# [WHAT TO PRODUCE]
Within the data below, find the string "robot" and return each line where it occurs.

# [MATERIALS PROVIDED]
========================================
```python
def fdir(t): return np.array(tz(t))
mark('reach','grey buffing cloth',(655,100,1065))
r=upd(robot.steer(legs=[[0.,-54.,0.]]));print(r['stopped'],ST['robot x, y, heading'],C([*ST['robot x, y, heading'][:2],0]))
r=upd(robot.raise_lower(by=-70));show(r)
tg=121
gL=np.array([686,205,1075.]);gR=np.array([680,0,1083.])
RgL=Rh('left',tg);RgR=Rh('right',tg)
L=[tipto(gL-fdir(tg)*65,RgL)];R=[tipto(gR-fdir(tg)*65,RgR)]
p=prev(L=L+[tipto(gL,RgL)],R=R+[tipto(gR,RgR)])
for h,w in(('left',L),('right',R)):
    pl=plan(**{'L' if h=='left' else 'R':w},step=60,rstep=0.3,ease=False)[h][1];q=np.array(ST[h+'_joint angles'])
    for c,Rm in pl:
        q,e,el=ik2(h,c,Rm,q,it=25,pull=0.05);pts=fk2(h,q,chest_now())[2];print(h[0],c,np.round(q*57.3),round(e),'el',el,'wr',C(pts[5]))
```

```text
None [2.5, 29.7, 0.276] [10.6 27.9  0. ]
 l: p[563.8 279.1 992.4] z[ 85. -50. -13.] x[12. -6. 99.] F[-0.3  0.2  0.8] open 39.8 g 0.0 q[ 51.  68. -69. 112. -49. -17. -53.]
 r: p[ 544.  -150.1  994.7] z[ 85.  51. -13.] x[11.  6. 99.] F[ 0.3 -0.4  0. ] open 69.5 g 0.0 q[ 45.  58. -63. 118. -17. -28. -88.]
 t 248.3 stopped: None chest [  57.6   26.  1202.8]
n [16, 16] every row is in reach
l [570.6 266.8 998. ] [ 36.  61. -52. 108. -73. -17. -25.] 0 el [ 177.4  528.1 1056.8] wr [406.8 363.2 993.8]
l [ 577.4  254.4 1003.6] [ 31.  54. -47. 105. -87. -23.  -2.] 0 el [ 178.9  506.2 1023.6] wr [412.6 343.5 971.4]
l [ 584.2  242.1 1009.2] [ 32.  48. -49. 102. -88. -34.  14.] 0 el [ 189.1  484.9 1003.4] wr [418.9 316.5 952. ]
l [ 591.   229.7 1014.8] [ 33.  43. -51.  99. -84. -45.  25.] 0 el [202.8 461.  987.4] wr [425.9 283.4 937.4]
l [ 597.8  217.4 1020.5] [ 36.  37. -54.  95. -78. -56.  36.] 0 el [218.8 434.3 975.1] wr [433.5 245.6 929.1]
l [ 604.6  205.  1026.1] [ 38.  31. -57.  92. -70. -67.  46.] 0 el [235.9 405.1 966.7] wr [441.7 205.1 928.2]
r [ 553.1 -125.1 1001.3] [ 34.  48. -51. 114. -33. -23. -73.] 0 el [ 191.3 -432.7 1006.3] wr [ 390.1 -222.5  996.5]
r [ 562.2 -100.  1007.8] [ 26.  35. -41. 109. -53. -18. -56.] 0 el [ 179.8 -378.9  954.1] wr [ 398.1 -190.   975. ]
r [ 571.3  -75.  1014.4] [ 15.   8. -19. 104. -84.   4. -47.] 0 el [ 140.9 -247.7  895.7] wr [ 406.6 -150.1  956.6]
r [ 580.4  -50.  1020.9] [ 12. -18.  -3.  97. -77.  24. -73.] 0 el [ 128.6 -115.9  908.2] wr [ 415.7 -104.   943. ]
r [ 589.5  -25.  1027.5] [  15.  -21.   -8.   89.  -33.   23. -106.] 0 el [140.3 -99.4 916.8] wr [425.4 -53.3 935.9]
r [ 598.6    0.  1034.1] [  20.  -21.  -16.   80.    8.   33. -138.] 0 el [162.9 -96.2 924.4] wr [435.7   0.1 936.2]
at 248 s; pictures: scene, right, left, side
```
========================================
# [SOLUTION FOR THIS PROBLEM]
r=upd(robot.steer(legs=[[0.,-54.,0.]]));print(r['stopped'],ST['robot x, y, heading'],C([*ST['robot x, y, heading'][:2],0]))
r=upd(robot.raise_lower(by=-70));show(r)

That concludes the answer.